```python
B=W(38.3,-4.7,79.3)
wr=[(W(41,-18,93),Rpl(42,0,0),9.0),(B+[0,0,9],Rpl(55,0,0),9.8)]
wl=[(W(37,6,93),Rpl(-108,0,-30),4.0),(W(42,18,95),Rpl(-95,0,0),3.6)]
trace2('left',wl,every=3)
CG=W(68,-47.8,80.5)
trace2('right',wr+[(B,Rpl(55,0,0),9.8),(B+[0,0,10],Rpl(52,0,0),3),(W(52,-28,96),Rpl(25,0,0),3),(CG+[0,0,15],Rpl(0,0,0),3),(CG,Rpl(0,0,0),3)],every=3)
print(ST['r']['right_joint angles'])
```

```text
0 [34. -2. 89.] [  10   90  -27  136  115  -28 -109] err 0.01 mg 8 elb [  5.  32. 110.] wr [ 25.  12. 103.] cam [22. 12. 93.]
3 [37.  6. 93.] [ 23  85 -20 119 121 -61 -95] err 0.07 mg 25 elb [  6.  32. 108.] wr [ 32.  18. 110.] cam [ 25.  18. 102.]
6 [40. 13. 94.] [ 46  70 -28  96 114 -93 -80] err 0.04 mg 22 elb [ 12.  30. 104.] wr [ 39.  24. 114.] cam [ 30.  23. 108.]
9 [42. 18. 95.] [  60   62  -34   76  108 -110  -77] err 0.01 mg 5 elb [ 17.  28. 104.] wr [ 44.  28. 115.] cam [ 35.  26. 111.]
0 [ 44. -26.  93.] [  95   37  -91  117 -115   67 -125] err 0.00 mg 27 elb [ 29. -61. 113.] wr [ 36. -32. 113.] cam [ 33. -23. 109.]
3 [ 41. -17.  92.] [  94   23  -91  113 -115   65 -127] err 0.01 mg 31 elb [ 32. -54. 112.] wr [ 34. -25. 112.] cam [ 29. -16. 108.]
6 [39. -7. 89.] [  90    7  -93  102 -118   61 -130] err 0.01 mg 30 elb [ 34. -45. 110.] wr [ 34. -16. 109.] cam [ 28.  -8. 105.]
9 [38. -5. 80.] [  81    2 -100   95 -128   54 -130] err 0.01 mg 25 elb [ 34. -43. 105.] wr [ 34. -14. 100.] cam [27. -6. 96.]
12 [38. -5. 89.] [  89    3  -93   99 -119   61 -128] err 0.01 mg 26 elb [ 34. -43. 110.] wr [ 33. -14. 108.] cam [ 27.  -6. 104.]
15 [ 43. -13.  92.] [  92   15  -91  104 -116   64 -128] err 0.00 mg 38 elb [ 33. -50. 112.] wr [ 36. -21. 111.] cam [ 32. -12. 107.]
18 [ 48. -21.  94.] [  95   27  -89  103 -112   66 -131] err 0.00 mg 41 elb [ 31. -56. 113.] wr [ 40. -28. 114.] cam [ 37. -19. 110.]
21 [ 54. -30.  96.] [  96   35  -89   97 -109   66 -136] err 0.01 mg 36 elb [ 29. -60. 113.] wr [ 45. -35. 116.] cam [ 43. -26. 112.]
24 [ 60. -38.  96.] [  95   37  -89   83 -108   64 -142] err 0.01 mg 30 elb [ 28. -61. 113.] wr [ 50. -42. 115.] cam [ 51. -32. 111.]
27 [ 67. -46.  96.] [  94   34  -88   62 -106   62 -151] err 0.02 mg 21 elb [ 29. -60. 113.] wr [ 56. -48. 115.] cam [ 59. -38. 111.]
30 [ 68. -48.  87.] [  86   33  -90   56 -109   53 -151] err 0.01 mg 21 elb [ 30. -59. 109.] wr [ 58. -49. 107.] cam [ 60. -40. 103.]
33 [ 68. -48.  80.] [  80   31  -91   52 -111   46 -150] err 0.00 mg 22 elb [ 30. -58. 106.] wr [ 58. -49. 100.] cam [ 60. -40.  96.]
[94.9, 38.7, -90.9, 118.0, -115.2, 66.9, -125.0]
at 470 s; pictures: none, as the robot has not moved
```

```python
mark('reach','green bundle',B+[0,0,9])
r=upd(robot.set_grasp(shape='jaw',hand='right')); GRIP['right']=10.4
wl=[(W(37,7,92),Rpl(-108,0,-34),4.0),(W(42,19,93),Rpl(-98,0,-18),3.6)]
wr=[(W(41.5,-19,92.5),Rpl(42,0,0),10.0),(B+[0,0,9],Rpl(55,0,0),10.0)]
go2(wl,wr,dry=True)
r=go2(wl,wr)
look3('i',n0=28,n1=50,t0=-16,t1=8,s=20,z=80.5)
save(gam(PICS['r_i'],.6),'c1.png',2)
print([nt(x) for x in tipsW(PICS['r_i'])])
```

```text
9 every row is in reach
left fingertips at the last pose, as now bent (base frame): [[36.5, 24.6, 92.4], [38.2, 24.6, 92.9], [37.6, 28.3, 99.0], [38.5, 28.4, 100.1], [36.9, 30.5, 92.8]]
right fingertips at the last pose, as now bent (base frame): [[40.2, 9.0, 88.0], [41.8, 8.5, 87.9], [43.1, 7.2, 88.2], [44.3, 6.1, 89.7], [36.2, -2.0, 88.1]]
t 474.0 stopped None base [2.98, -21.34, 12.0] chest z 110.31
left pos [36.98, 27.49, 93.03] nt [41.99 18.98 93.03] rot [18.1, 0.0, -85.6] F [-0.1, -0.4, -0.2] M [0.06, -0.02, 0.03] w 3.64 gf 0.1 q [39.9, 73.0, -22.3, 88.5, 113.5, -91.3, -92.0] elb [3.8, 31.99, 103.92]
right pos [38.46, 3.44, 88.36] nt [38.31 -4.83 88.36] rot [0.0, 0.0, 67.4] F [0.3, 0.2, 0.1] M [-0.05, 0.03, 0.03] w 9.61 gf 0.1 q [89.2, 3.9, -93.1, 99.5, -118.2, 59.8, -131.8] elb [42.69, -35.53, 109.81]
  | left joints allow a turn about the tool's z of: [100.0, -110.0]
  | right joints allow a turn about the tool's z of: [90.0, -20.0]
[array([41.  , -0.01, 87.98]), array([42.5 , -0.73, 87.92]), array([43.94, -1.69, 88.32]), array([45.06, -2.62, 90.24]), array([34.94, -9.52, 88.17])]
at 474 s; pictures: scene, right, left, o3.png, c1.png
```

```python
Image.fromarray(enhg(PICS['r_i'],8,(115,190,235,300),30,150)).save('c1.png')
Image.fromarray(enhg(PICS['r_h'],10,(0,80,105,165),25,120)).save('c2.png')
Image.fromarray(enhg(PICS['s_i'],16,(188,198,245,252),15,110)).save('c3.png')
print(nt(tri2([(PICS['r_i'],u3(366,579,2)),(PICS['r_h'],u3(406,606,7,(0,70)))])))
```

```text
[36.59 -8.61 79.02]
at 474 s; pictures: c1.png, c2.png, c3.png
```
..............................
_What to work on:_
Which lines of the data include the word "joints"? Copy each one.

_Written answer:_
  | left joints allow a turn about the tool's z of: [100.0, -110.0]
  | right joints allow a turn about the tool's z of: [90.0, -20.0]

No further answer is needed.